Image Representation
The three-dimensional form of the point matrix in homogeneous coordinates is
\[\mathrm{G}=\left\{\begin{array}{lllll}
x_{1} & x_{2} & x_{3} & \ldots & x_{n} \\
y_{1} & y_{2} & y_{3} & \ldots & y_{n} \\
z_{1} & z_{2} & z_{3} & \ldots & z_{n} \\
1 & 1 & 1 & \ldots & 1
\end{array}\right\} \in \mathscr{R}^{4 \times n} \nonumber \]
The line matrix \(H\) is exactly as before, pointing to pairs of columns in \(G\) to connect with lines. Any other grouping matrices for objects, etc., are also unchanged.
Image manipulations are done by a 4×4 matrix \(A\). To ensure that the fourth coordinate remains a 1, the operator \(A\) must have the structure
\[A=\left[\begin{array}{llll}
a_{11} & a_{12} & a_{13} & a_{14} \\
a_{21} & a_{22} & a_{23} & a_{24} \\
a_{31} & a_{32} & a_{33} & a_{34} \\
0 & 0 & 0 & 1
\end{array}\right] \nonumber \]
The new image has point matrix
\[\mathrm{G}_{\text {new }}=A G \nonumber \]
If the coordinates of the \(i^{th}\) point in \(G\) are \((x_i,y_i,z_i,1)\), what are the coordinates of the \(i^{th}\) point in \(\mathrm{G}_{\text {new }}=A G\) when \(A\) is as given in Equation 2?
Write down the point matrix \(G\) for the unit cube (the cube with sides of length 1, with one corner at the origin and extending in the positive direction along each axis). Draw a sketch of the cube, numbering the vertices according to their order in your point matrix. Now write down the line matrix \(H\) to complete the representation of the cube.

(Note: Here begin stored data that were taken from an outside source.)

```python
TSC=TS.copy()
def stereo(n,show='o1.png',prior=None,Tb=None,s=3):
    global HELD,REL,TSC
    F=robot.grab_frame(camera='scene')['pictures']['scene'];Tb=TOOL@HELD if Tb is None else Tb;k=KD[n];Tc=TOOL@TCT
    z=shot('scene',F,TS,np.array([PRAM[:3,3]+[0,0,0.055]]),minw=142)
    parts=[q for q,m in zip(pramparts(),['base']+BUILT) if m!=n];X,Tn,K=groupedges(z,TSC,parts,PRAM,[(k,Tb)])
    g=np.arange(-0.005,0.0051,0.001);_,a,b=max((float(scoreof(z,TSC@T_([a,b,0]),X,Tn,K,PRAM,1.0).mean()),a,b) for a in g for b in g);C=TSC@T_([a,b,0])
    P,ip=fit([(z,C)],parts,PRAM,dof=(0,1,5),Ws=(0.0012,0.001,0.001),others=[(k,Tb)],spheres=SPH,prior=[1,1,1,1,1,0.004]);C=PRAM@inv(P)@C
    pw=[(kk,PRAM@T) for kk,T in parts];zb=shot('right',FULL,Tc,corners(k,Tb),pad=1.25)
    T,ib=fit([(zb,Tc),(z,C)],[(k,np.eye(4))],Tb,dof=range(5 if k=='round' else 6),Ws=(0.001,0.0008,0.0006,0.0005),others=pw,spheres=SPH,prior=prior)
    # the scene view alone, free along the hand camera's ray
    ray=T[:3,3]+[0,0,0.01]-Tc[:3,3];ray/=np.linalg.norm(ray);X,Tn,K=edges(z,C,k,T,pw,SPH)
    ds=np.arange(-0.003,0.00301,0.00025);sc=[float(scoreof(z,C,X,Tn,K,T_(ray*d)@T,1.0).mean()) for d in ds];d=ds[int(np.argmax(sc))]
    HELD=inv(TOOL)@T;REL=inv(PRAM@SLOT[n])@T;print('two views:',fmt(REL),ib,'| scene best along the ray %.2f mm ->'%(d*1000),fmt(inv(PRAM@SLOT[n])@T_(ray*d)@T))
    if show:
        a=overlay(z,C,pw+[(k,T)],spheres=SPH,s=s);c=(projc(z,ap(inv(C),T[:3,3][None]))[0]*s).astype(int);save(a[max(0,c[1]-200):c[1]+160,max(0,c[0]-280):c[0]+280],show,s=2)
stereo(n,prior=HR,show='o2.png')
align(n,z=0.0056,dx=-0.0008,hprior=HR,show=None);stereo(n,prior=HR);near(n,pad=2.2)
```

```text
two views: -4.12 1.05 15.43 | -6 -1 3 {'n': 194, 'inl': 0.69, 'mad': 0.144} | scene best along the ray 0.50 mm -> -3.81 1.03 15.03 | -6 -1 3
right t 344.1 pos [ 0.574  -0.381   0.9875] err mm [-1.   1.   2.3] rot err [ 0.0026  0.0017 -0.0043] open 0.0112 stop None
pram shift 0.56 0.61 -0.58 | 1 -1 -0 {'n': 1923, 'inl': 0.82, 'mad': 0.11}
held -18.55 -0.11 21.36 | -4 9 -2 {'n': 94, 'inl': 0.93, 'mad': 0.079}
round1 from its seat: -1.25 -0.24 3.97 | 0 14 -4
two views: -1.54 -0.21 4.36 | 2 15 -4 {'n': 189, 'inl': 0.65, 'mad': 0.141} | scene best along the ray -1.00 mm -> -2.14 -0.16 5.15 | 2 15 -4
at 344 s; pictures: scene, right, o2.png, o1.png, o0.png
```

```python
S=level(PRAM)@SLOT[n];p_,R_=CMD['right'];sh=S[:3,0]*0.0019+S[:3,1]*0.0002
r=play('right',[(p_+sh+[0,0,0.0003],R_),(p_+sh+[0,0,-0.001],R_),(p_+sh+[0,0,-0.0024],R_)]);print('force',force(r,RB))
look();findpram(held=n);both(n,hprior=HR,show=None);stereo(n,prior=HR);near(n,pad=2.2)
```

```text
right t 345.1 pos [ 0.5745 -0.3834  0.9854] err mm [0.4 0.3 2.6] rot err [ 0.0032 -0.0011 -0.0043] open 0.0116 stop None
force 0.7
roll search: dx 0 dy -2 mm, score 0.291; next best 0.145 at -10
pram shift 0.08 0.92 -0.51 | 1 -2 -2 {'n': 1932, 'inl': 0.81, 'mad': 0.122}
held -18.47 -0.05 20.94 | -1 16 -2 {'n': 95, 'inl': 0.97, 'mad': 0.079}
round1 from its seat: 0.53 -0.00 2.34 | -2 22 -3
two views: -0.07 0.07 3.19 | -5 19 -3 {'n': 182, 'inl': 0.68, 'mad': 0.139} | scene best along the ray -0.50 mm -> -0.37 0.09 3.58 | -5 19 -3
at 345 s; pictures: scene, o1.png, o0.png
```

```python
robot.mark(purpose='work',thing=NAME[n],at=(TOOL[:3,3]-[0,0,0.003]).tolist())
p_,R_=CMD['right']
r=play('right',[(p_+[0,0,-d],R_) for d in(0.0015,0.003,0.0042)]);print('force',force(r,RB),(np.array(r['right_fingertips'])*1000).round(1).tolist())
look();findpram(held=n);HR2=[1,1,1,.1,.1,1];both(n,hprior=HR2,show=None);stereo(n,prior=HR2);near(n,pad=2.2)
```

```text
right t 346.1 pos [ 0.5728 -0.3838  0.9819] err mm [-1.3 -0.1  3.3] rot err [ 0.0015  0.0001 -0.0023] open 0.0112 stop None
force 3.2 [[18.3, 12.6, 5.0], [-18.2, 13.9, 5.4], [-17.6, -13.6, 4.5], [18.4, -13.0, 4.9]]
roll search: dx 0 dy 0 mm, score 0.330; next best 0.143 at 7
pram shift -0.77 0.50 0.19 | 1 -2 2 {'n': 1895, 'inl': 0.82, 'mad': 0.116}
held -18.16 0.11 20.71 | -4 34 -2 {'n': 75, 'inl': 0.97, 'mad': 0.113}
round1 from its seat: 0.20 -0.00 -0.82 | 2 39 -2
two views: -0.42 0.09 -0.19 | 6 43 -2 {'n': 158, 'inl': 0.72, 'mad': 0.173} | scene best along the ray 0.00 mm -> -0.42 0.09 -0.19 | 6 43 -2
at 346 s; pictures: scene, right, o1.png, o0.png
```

Left- and Right-Handed Coordinate Systems
In this book we work exclusively with right-handed coordinate systems. However, it is worth pointing out that there are two ways to arrange the axes in three dimensions. Figure 1(a) shows the usual right-handed coordinates, and the left-handed variation is shown in Figure 1(b). All possible choices of labels \(x\), \(y\), and \(z\) for the three coordinate axes can be rotated to fit one of these two figures, but no rotation will go from one to the other.
(a)
(b)Be careful to sketch a right-handed coordinate system when you are solving problems in this chapter. Some answers will not be the same for a left-handed system.
Image Transformation
Three-dimensional operations are a little more complicated than their two-dimensional counterparts. For scaling and translation we now have three independent directions, so we generalize the operators of Equation 10 from "Vector Graphics: Homogeneous Coordinates" as
\[\mathrm{S}\left(s_{x}, s_{y}, s_{z}\right)=\left\{\begin{array}{llll}
s_{x} & 0 & 0 & 0 \\
0 & s_{y} & 0 & 0 \\
0 & 0 & s_{z} & 0 \\
0 & 0 & 0 & 1
\end{array}\right\} \nonumber \]
\[\mathrm{T}\left(t_{x}, t_{y}, t_{z}\right)=\left[\begin{array}{llll}
1 & 0 & 0 & t_{x} \\
0 & 1 & 0 & t_{y} \\
0 & 0 & 1 & t_{z} \\
0 & 0 & 0 & 1
\end{array}\right] \text { . } \nonumber \]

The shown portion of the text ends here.